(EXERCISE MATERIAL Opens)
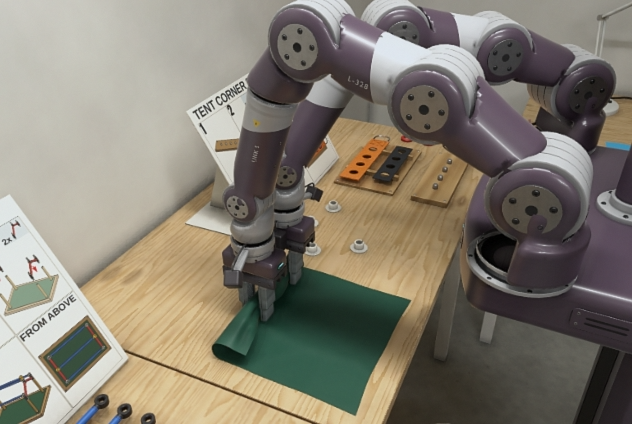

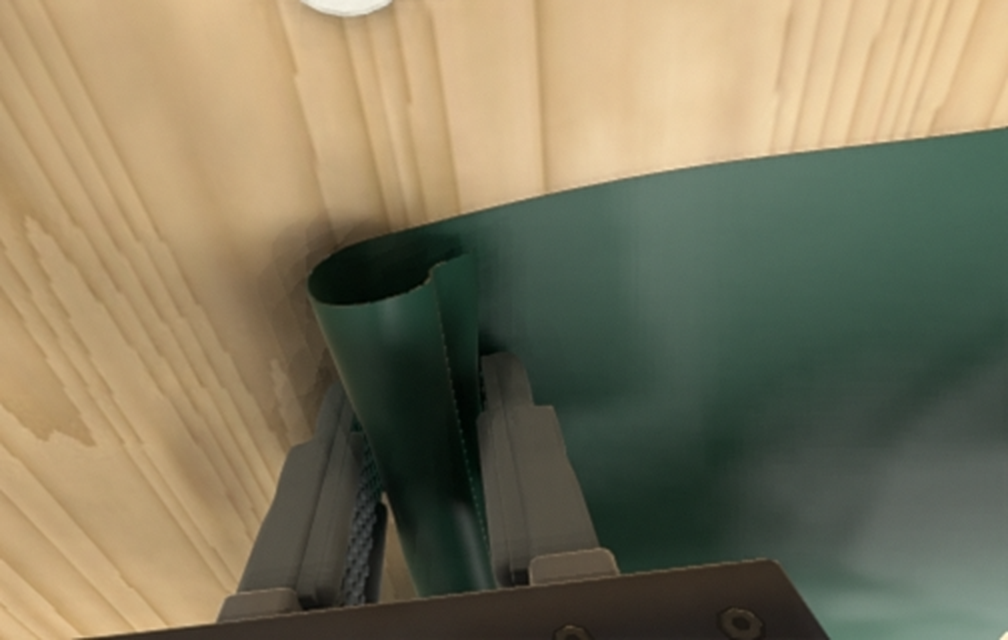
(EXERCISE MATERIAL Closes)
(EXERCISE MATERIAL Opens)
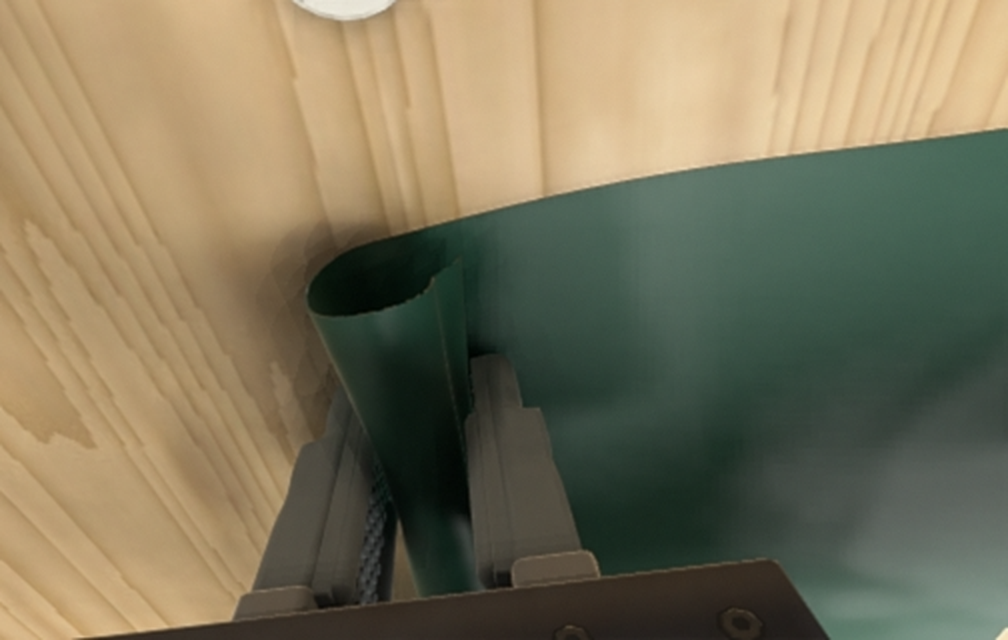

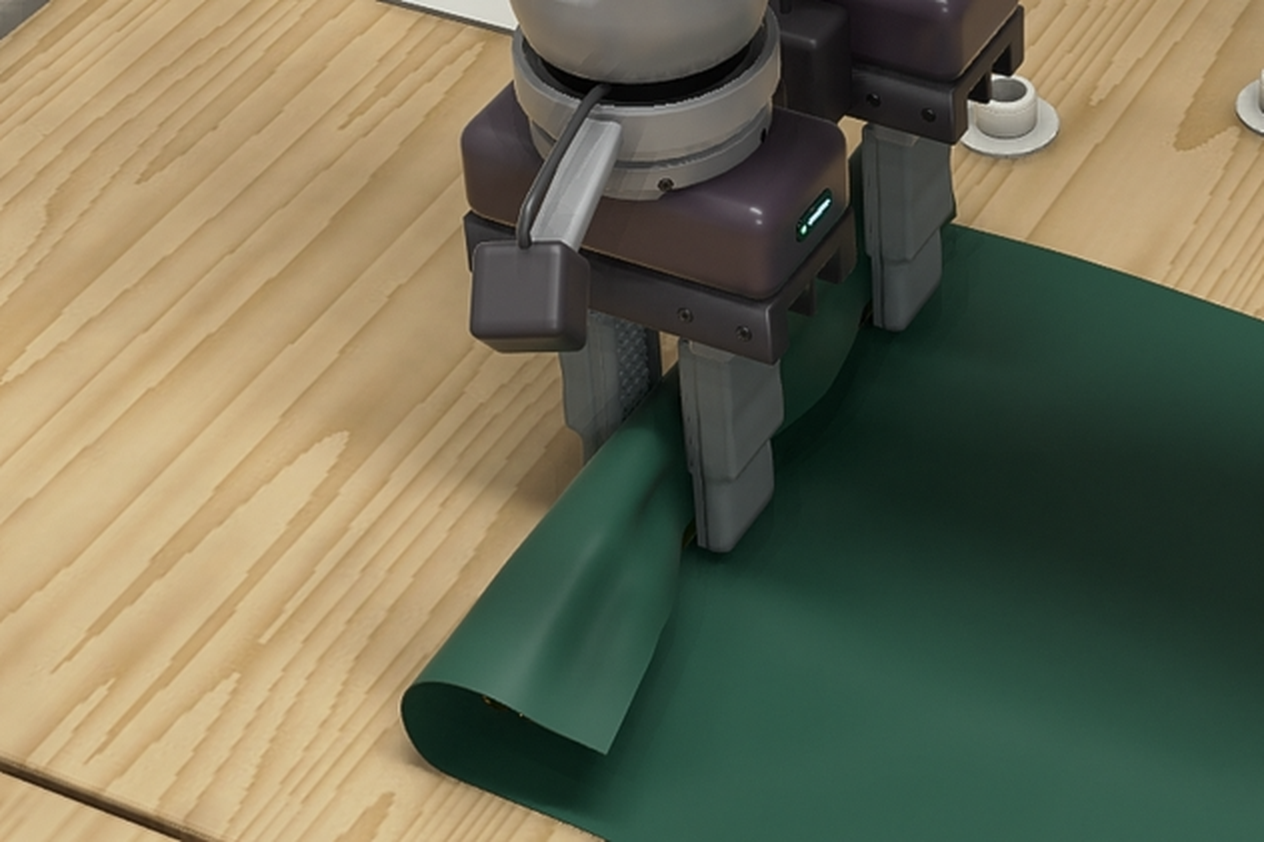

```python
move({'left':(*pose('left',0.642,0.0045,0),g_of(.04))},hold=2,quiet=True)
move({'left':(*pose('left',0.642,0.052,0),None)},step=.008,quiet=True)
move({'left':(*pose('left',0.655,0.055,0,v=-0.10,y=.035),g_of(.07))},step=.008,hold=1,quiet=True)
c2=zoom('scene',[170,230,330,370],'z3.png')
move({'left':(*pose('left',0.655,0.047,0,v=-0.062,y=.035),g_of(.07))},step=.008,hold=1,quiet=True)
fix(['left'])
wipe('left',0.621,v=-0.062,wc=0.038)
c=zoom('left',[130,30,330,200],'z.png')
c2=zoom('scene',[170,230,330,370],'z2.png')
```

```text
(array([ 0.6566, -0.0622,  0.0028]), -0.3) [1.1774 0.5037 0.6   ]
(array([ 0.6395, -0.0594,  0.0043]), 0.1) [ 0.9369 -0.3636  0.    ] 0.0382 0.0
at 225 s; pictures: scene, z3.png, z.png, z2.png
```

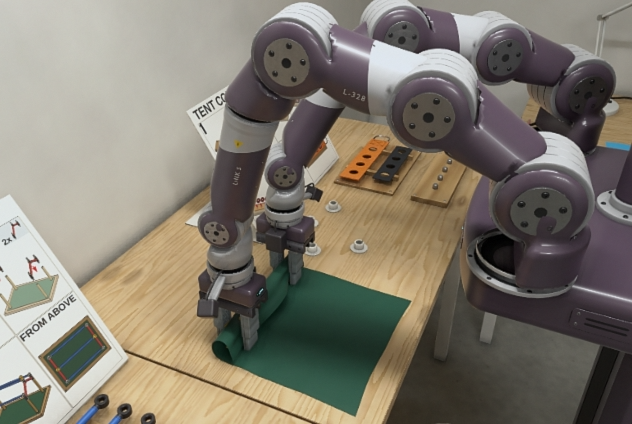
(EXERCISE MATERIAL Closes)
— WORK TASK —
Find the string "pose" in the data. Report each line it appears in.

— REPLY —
move({'left':(*pose('left',0.642,0.0045,0),g_of(.04))},hold=2,quiet=True)
move({'left':(*pose('left',0.642,0.052,0),None)},step=.008,quiet=True)
move({'left':(*pose('left',0.655,0.055,0,v=-0.10,y=.035),g_of(.07))},step=.008,hold=1,quiet=True)
move({'left':(*pose('left',0.655,0.047,0,v=-0.062,y=.035),g_of(.07))},step=.008,hold=1,quiet=True)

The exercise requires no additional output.